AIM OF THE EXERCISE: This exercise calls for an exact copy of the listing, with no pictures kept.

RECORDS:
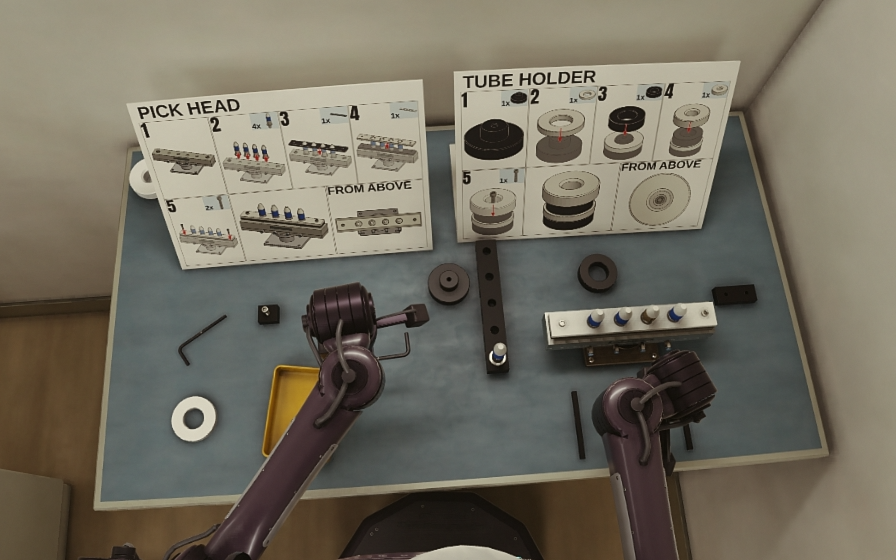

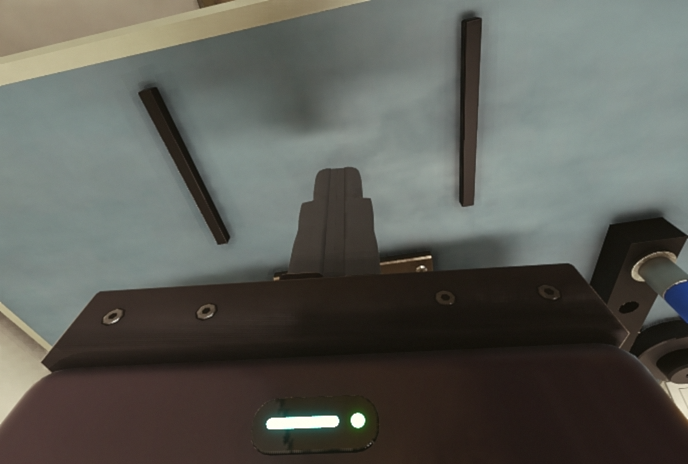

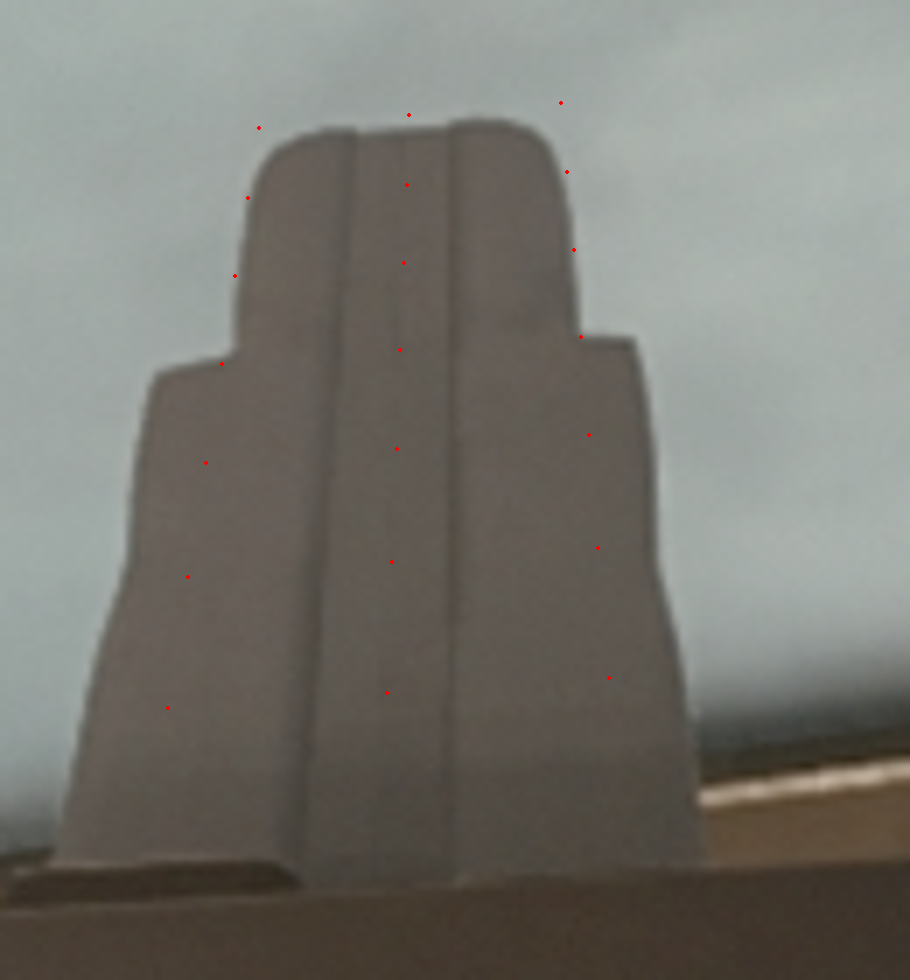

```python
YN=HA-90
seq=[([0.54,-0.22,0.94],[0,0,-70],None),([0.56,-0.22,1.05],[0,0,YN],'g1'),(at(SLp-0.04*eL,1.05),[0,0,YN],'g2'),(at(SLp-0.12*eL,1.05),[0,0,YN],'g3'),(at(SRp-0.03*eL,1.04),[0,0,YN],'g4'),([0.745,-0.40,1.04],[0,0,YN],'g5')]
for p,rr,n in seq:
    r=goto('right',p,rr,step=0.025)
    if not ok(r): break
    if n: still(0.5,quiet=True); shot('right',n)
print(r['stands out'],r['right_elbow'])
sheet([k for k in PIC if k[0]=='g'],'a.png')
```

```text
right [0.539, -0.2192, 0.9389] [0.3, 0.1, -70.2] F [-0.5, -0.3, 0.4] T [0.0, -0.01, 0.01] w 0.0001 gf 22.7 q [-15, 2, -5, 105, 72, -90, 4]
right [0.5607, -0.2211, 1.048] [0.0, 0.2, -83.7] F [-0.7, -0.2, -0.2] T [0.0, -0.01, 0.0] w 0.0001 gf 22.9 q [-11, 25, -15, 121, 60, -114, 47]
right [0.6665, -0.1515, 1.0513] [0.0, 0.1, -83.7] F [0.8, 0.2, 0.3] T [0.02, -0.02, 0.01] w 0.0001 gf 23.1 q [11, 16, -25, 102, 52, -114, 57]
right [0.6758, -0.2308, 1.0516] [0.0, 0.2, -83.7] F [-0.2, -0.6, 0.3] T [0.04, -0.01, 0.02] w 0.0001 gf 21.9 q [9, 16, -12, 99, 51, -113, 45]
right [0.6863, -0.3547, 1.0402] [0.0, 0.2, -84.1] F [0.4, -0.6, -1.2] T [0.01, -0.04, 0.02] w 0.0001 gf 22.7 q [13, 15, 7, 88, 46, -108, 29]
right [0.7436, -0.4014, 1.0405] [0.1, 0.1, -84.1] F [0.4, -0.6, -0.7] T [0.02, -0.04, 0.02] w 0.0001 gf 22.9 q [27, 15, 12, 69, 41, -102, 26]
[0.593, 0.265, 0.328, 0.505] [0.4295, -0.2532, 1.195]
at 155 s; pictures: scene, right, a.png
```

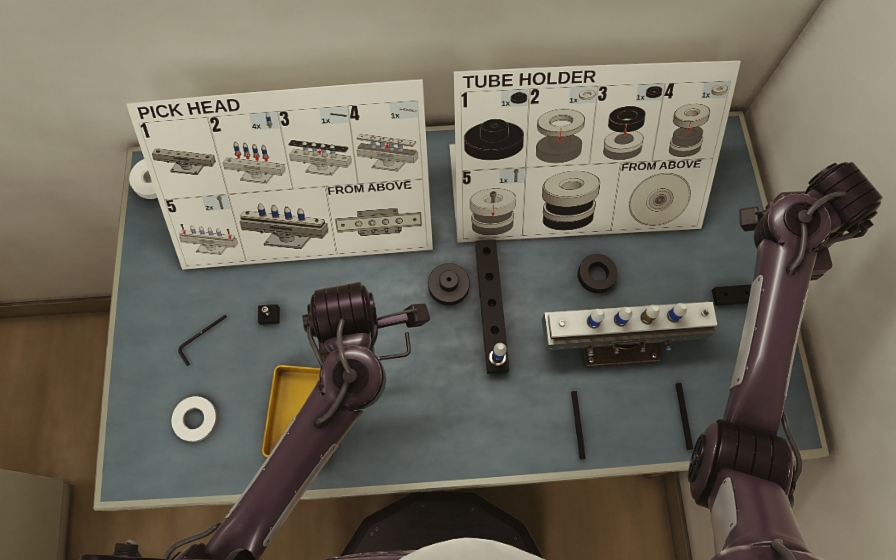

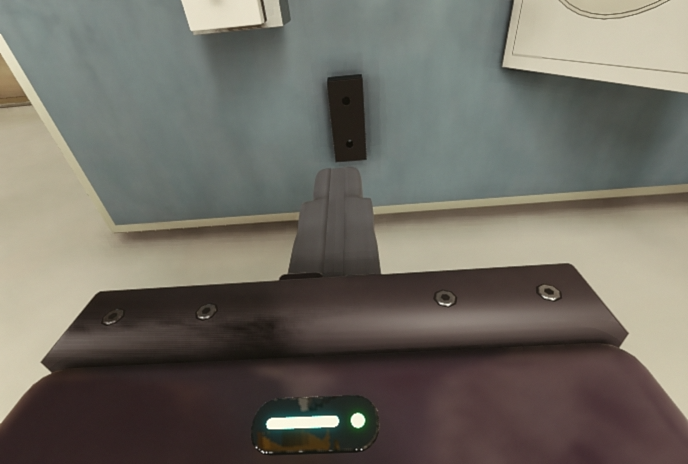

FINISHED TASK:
```python
YN=HA-90
seq=[([0.54,-0.22,0.94],[0,0,-70],None),([0.56,-0.22,1.05],[0,0,YN],'g1'),(at(SLp-0.04*eL,1.05),[0,0,YN],'g2'),(at(SLp-0.12*eL,1.05),[0,0,YN],'g3'),(at(SRp-0.03*eL,1.04),[0,0,YN],'g4'),([0.745,-0.40,1.04],[0,0,YN],'g5')]
for p,rr,n in seq:
    r=goto('right',p,rr,step=0.025)
    if not ok(r): break
    if n: still(0.5,quiet=True); shot('right',n)
print(r['stands out'],r['right_elbow'])
sheet([k for k in PIC if k[0]=='g'],'a.png')
```

```text
right [0.539, -0.2192, 0.9389] [0.3, 0.1, -70.2] F [-0.5, -0.3, 0.4] T [0.0, -0.01, 0.01] w 0.0001 gf 22.7 q [-15, 2, -5, 105, 72, -90, 4]
right [0.5607, -0.2211, 1.048] [0.0, 0.2, -83.7] F [-0.7, -0.2, -0.2] T [0.0, -0.01, 0.0] w 0.0001 gf 22.9 q [-11, 25, -15, 121, 60, -114, 47]
right [0.6665, -0.1515, 1.0513] [0.0, 0.1, -83.7] F [0.8, 0.2, 0.3] T [0.02, -0.02, 0.01] w 0.0001 gf 23.1 q [11, 16, -25, 102, 52, -114, 57]
right [0.6758, -0.2308, 1.0516] [0.0, 0.2, -83.7] F [-0.2, -0.6, 0.3] T [0.04, -0.01, 0.02] w 0.0001 gf 21.9 q [9, 16, -12, 99, 51, -113, 45]
right [0.6863, -0.3547, 1.0402] [0.0, 0.2, -84.1] F [0.4, -0.6, -1.2] T [0.01, -0.04, 0.02] w 0.0001 gf 22.7 q [13, 15, 7, 88, 46, -108, 29]
right [0.7436, -0.4014, 1.0405] [0.1, 0.1, -84.1] F [0.4, -0.6, -0.7] T [0.02, -0.04, 0.02] w 0.0001 gf 22.9 q [27, 15, 12, 69, 41, -102, 26]
[0.593, 0.265, 0.328, 0.505] [0.4295, -0.2532, 1.195]
at 155 s; pictures: scene, right, a.png
```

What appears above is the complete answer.